Isolated flyback converters usually evoke thoughts (or bitter memories) of custom transformers, slipped delivery schedules and agency approval problems. Off-the-shelf flyback transformers are available from several vendors, but these carry isolation ratings of only 300V–500V, and, rarely, of up to 1kV. Flyback transformers with isolation ratings of 3750VRMS are impossible to find, and if an application requires this level of isolation, an expensive, custom design is likely the only solution.

Gate-drive transformers, designed to couple switching regulator controllers to MOSFET gates, are readily available from stock with high isolation ratings and low cost.

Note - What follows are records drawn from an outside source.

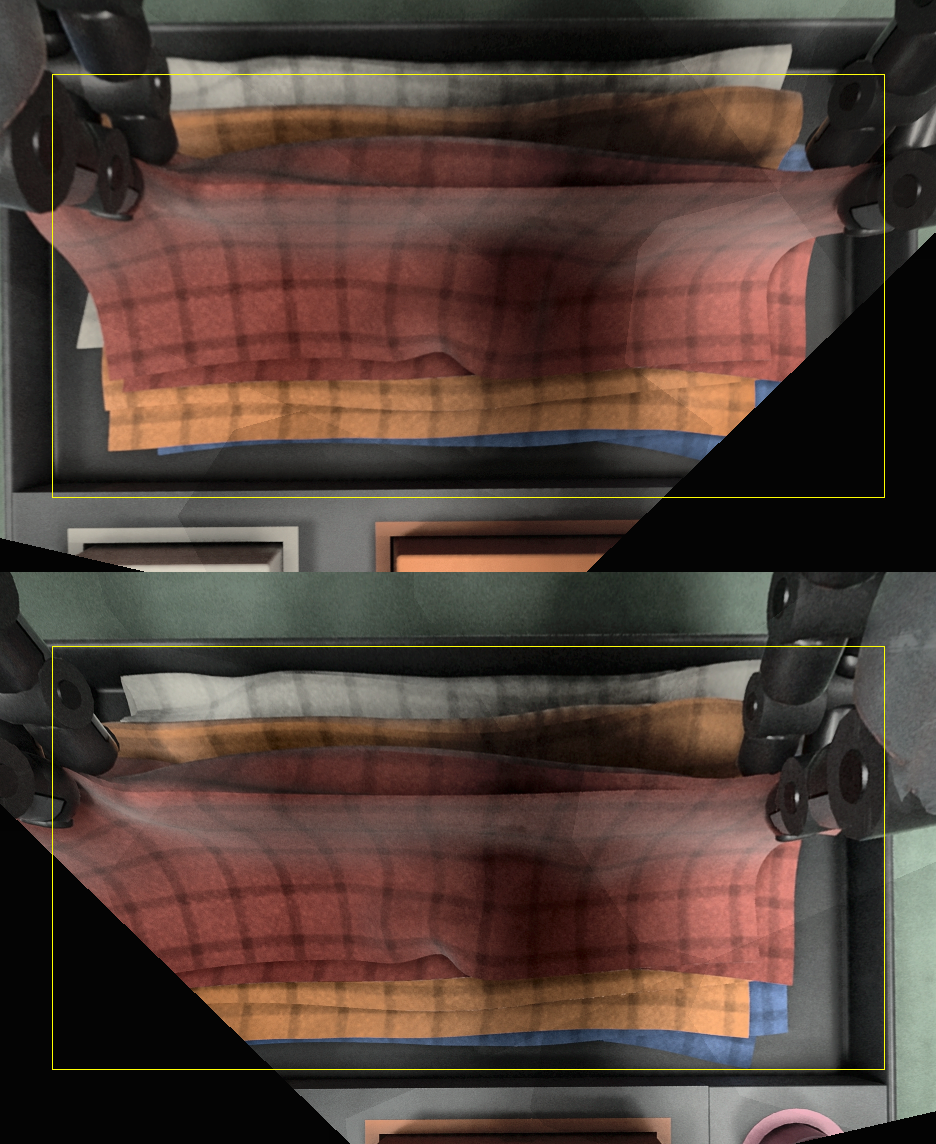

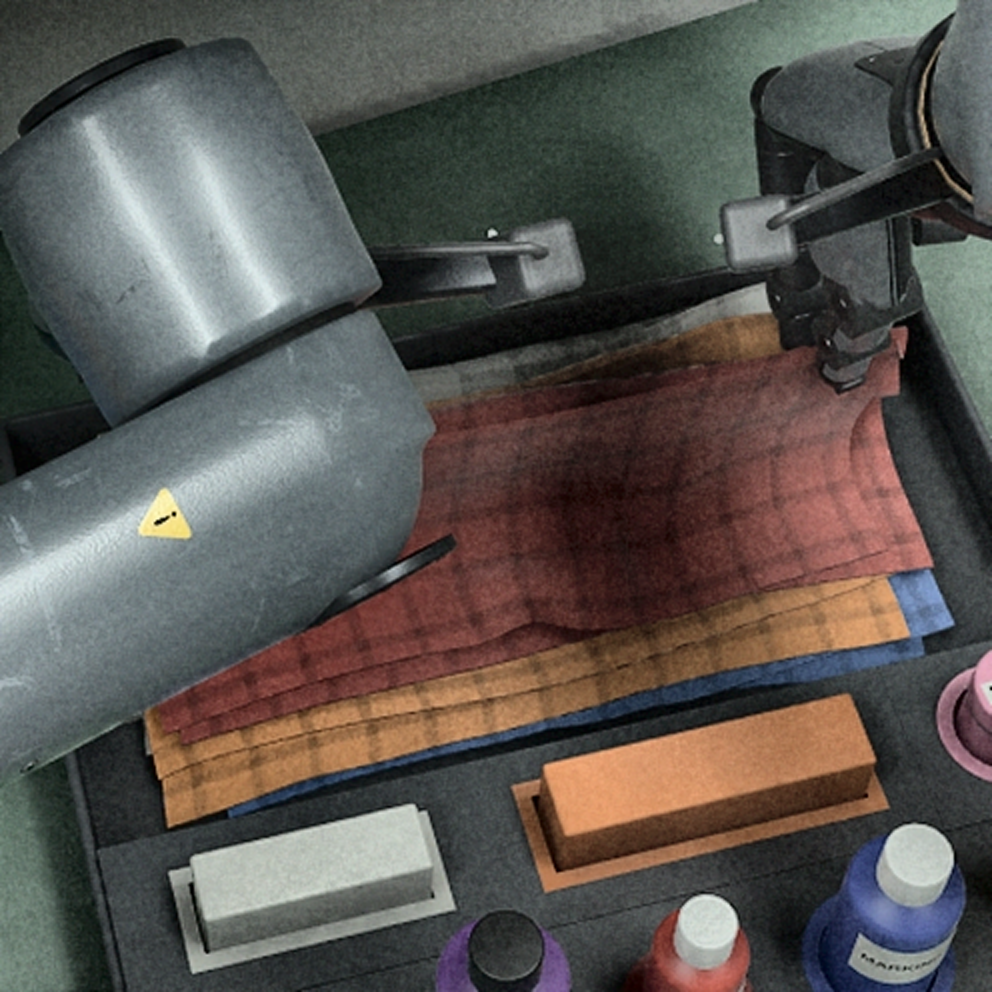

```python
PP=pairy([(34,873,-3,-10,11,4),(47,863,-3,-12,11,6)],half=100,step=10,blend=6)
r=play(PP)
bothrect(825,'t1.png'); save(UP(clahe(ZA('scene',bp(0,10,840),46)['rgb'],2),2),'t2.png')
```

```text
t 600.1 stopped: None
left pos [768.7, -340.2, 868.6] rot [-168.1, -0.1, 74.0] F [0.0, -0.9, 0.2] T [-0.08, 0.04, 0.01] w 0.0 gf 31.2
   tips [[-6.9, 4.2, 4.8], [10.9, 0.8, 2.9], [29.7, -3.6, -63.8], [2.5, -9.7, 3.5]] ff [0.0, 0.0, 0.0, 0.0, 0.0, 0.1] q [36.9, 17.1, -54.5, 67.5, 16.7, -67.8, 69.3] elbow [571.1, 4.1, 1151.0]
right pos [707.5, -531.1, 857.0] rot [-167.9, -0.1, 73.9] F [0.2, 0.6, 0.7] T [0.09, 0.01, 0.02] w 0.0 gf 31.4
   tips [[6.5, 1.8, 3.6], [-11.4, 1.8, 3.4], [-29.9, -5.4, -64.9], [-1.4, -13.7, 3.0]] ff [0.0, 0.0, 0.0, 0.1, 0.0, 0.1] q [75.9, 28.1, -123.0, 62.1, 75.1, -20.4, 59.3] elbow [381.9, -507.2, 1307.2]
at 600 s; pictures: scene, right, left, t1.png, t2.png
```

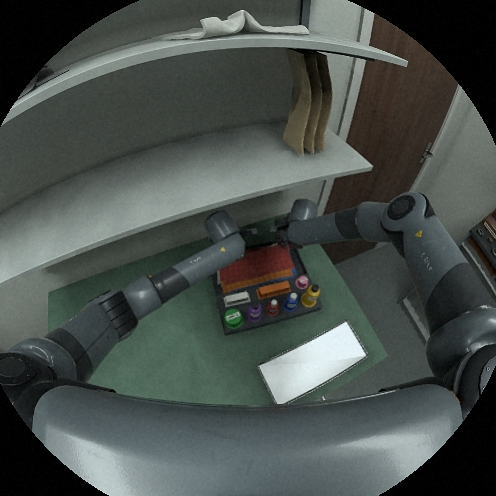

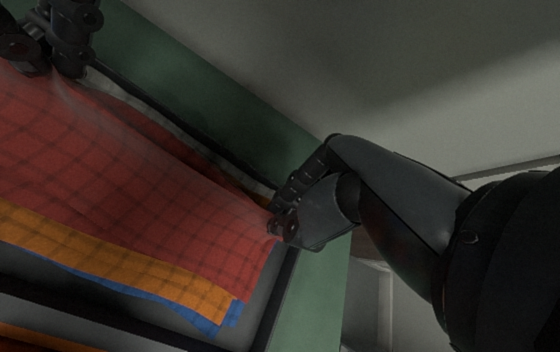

These are wound on ungapped cores and have very high inductance (500µH to 2mH), and will quickly saturate in a normal flyback converter circuit. It is possible to use a gate-drive transformer in a forward converter, but an optoisolator or a tertiary winding is needed for feedback. Another topology that can utilize a gate drive transformer is the uncoupled SEPIC.

Figure 1 shows a complete schematic for a converter based on the uncoupled SEPIC. The converter operates from a 12V battery-backed input supply and outputs 24V at 200mA. The key feature is that the second coil is not a coil at all, but rather an off-the-shelf gate drive transformer. This component offers 3750VRMS isolation and full VDE approval, and functions flawlessly in SEPIC service.

Figure 1. 24V/200mA bulk supply with 3750VRMS isolation.

Feedback is derived from the primary winding, through D3. R1 acts to filter the leakage-inductance spike at switch turn-off, and C4 smooths the recovered feedback voltage. Note that the transformer is wound 1:1; C4 peak detects a voltage roughly equal to the output. Sizing R1 and C4 is a trade-off between minimum load and load regulation. As shown, a minimum load of 3600Ω is recommended. Output regulation is shown in Figure 2. Line regulation from 10V to 20V input at full load is 0.13%/V.

Figure 2. Output regulation for Figure 1’s circuit.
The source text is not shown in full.